El cine fue un oficio hereditario, por eso no fue extraño que a los 22 años, Mauricio comenzara a sumar en su filmografía bajo el papel de productor, títulos como Los Caifanes, Patsy mi amor, Para servir a usted y Paraíso.
Fue en
el año 1971 cuando empieza su trabajo detrás de las cámaras con los largometrajes
Las reglas del juego y un año
después estrena en México Fin de fiesta. Es en México donde conoce al cineasta Román Chalbaud durante un festival de
teatro y al director de fotografía Abigaíl Rojas, admirador de sus películas.
A
su llegada a Venezuela, en 1972, fue Abigaíl Rojas quien puso en sus manos un
ejemplar de la novela Cuando quiero
llorar no lloro, escrita por Miguel Otero Silva, con la intención de
llevarla al cine. Walerstein se enamoró de la historia y vio una oportunidad
de rodar fuera de su país temas que podían burlar la censura.
A
finales de la década de los 60 y principio de los 70, Walerstein sintió que
en México era imposible asumir una posición crítica desde el cine, porque el
gobierno mandaba en todos los procesos creativos, desde el dinero que
otorgaba para rodar películas hasta en las salas de proyección. Por eso,
vio la oportunidad en Venezuela de tener la libertad de explotar un
imaginario cinéfilo que se traduciría en historias que romperían esquemas no
sólo en Venezuela, también en Latinoamérica.

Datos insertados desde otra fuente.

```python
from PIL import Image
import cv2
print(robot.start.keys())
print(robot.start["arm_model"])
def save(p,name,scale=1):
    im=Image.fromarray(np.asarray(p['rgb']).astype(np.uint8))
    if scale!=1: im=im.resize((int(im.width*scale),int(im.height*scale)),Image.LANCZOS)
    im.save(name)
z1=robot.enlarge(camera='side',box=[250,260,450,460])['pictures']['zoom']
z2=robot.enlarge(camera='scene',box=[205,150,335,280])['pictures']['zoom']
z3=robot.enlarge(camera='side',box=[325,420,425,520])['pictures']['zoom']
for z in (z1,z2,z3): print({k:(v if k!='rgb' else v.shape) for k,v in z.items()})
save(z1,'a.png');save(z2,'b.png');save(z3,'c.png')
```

Mauricio Walerstein no lo sabía en su momento, pero con su primera película en el país iba marcar una pauta y a quedarse por más de tres décadas.
Cuando quiero llorar no lloro se
estrenó en 1973 con un gran éxito tanto de crítica como de taquilla. La
adaptación del libro a guión fue un trabajo en conjunto con Miguel Otero
Silva y Román Chalbaud, y de esa primera experiencia de Walerstein en el
país, logró el reencuentro de un público que necesitaba verse reflejado en la
pantalla grande.
Muchos
críticos de cine, llamaron a esa primera obra del mexicano en el país el paso
“hacia la industrialización de nuestro cine”, lo que representó el
reencuentro real con una producción nacional cinematográfica.
Mauricio
Walerstein había encontrado la fórmula de combinar con éxito lo político y
social, y la aplicó en sus dos siguientes producciones, Crónica
de un subversivo latinoamericano del año 1975, y su obra más reconocida fuera
del país, La empresa perdona un momento de locura , protagonizada por Simón
Díaz en 1978. Con este último largometraje, adaptación de la obra de teatro
de Rodolfo Santana, ganó el premio del público en la cuarta edición del
Festival de Cine Latinoamericano de Huelva, como un reconocimiento por
abordar el tema de la explotación en el ámbito laboral.
El nombre de Mauricio Walerstein ya se escribía en la historia del cine nacional como uno de los precursores de su crecimiento al lado de Román Chalbaud y Clemente de la Cerda. Después de su trilogía social, era el momento para Walerstein de experimentar en otros caminos: sus obsesiones. De lo social a la pasión
Irreverencia,
pasión, trasgresión y sensualidad. Esas cuatro características rondaron los
siguientes años en la filmografía de Mauricio Walerstein quien confesó que le
gustaban los personajes que “se aman hasta el límite, a veces hasta morir”.
Walerstein
consideraba que el cine venezolano estaba todavía plagado de temas sumidos en
el “colonialismo”, por eso, en 1982 su película La máxima felicidad llegó a las salas de cine con la intención de
romper paradigmas, una manera de cercar el tabú desde un tema donde explora
la bisexualidad y la historia de un triángulo amoroso entre dos hombres y una
mujer. También en esta ocasión, se apoyó en la homónima obra de teatro
de un conocido: Isaac Chocrón.
Más
allá de alejarse del tema, Walerstein siguió hurgando en las pasiones con una
obra cinematográfica que se inscribe como la más recordada, “Macho y hembra”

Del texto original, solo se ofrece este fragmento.